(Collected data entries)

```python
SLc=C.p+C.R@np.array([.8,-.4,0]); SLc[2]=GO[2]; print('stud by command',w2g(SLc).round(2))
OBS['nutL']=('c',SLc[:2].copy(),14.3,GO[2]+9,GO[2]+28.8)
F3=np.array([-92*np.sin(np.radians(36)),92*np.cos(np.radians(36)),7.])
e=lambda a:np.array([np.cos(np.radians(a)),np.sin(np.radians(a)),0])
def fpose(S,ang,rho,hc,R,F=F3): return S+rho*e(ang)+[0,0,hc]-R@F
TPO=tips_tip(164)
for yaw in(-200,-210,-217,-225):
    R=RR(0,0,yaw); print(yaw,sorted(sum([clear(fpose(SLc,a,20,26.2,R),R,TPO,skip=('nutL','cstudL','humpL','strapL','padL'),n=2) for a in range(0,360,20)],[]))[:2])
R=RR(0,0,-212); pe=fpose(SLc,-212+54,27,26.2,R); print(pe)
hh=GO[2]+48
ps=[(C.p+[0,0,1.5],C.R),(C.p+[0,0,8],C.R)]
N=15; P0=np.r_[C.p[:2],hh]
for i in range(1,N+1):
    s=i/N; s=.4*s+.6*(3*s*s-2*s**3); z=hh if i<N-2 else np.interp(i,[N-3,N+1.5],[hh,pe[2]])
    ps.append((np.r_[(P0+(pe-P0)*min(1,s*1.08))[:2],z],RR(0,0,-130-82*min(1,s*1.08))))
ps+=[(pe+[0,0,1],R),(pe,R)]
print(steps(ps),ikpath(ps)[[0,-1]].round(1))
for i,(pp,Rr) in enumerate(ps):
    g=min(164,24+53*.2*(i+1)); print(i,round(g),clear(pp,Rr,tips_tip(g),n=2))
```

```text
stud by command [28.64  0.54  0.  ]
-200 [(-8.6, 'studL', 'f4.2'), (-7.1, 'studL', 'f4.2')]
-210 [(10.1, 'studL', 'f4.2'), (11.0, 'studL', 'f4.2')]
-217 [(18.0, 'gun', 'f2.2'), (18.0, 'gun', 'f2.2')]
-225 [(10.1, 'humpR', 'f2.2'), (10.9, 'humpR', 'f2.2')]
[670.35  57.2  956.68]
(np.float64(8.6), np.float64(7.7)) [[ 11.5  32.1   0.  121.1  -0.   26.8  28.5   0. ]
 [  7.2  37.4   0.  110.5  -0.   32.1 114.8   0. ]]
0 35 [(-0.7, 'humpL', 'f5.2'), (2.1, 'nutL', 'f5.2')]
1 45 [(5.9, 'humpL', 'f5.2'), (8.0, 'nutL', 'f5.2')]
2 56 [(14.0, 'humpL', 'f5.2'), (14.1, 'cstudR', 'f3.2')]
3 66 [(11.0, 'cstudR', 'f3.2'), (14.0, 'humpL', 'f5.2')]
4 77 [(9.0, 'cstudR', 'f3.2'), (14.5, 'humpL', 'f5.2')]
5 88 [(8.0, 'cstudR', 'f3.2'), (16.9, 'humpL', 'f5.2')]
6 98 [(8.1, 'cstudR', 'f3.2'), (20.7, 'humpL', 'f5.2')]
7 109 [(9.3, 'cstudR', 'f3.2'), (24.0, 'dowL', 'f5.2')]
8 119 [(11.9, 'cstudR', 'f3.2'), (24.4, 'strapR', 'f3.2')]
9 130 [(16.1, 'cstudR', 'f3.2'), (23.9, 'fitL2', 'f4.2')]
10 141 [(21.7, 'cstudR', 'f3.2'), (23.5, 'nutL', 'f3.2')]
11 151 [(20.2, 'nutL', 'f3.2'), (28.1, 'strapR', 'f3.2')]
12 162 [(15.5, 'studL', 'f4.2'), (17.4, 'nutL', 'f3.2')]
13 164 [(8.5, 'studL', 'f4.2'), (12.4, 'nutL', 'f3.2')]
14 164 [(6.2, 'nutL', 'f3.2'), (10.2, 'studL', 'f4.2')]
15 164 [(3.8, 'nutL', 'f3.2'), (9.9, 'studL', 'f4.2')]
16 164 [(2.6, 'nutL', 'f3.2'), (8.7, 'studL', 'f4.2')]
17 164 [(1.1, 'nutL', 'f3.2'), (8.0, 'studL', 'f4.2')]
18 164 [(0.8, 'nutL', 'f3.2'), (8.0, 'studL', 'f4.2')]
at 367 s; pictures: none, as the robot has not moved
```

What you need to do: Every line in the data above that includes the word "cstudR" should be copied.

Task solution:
2 56 [(14.0, 'humpL', 'f5.2'), (14.1, 'cstudR', 'f3.2')]
3 66 [(11.0, 'cstudR', 'f3.2'), (14.0, 'humpL', 'f5.2')]
4 77 [(9.0, 'cstudR', 'f3.2'), (14.5, 'humpL', 'f5.2')]
5 88 [(8.0, 'cstudR', 'f3.2'), (16.9, 'humpL', 'f5.2')]
6 98 [(8.1, 'cstudR', 'f3.2'), (20.7, 'humpL', 'f5.2')]
7 109 [(9.3, 'cstudR', 'f3.2'), (24.0, 'dowL', 'f5.2')]
8 119 [(11.9, 'cstudR', 'f3.2'), (24.4, 'strapR', 'f3.2')]
9 130 [(16.1, 'cstudR', 'f3.2'), (23.9, 'fitL2', 'f4.2')]
10 141 [(21.7, 'cstudR', 'f3.2'), (23.5, 'nutL', 'f3.2')]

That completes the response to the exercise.